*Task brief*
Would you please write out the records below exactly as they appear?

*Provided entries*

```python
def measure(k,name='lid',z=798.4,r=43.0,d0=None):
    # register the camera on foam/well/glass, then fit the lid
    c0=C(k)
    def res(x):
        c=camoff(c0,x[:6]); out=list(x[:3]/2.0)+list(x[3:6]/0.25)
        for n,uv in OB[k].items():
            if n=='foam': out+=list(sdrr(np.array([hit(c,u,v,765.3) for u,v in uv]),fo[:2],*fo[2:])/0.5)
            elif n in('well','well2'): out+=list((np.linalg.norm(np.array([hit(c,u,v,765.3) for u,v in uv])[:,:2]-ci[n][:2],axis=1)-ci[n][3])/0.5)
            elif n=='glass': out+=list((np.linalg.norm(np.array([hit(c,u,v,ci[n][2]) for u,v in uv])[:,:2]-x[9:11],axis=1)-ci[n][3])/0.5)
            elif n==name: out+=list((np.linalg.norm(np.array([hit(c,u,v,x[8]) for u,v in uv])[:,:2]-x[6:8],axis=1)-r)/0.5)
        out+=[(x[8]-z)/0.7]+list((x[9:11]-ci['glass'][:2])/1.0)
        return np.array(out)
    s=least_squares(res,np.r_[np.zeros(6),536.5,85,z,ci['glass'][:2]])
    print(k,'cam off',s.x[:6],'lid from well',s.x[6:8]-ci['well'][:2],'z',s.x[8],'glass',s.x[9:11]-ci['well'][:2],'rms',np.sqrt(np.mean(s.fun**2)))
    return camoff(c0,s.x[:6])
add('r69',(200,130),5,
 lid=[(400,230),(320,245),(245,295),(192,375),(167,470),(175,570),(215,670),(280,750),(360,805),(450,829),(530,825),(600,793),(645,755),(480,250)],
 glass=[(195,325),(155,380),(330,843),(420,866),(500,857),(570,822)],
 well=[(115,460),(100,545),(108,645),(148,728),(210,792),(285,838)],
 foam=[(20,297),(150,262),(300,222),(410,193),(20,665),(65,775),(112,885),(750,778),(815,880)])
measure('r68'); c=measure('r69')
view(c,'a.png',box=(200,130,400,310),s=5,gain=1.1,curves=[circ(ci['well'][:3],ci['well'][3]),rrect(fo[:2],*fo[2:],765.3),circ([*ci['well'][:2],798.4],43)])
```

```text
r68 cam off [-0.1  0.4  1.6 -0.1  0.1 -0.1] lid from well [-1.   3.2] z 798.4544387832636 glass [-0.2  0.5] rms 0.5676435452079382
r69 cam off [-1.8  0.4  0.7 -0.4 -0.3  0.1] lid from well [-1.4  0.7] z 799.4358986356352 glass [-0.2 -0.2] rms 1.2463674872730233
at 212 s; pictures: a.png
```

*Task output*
```python
def measure(k,name='lid',z=798.4,r=43.0,d0=None):
    # register the camera on foam/well/glass, then fit the lid
    c0=C(k)
    def res(x):
        c=camoff(c0,x[:6]); out=list(x[:3]/2.0)+list(x[3:6]/0.25)
        for n,uv in OB[k].items():
            if n=='foam': out+=list(sdrr(np.array([hit(c,u,v,765.3) for u,v in uv]),fo[:2],*fo[2:])/0.5)
            elif n in('well','well2'): out+=list((np.linalg.norm(np.array([hit(c,u,v,765.3) for u,v in uv])[:,:2]-ci[n][:2],axis=1)-ci[n][3])/0.5)
            elif n=='glass': out+=list((np.linalg.norm(np.array([hit(c,u,v,ci[n][2]) for u,v in uv])[:,:2]-x[9:11],axis=1)-ci[n][3])/0.5)
            elif n==name: out+=list((np.linalg.norm(np.array([hit(c,u,v,x[8]) for u,v in uv])[:,:2]-x[6:8],axis=1)-r)/0.5)
        out+=[(x[8]-z)/0.7]+list((x[9:11]-ci['glass'][:2])/1.0)
        return np.array(out)
    s=least_squares(res,np.r_[np.zeros(6),536.5,85,z,ci['glass'][:2]])
    print(k,'cam off',s.x[:6],'lid from well',s.x[6:8]-ci['well'][:2],'z',s.x[8],'glass',s.x[9:11]-ci['well'][:2],'rms',np.sqrt(np.mean(s.fun**2)))
    return camoff(c0,s.x[:6])
add('r69',(200,130),5,
 lid=[(400,230),(320,245),(245,295),(192,375),(167,470),(175,570),(215,670),(280,750),(360,805),(450,829),(530,825),(600,793),(645,755),(480,250)],
 glass=[(195,325),(155,380),(330,843),(420,866),(500,857),(570,822)],
 well=[(115,460),(100,545),(108,645),(148,728),(210,792),(285,838)],
 foam=[(20,297),(150,262),(300,222),(410,193),(20,665),(65,775),(112,885),(750,778),(815,880)])
measure('r68'); c=measure('r69')
view(c,'a.png',box=(200,130,400,310),s=5,gain=1.1,curves=[circ(ci['well'][:3],ci['well'][3]),rrect(fo[:2],*fo[2:],765.3),circ([*ci['well'][:2],798.4],43)])
```

```text
r68 cam off [-0.1  0.4  1.6 -0.1  0.1 -0.1] lid from well [-1.   3.2] z 798.4544387832636 glass [-0.2  0.5] rms 0.5676435452079382
r69 cam off [-1.8  0.4  0.7 -0.4 -0.3  0.1] lid from well [-1.4  0.7] z 799.4358986356352 glass [-0.2 -0.2] rms 1.2463674872730233
at 212 s; pictures: a.png
```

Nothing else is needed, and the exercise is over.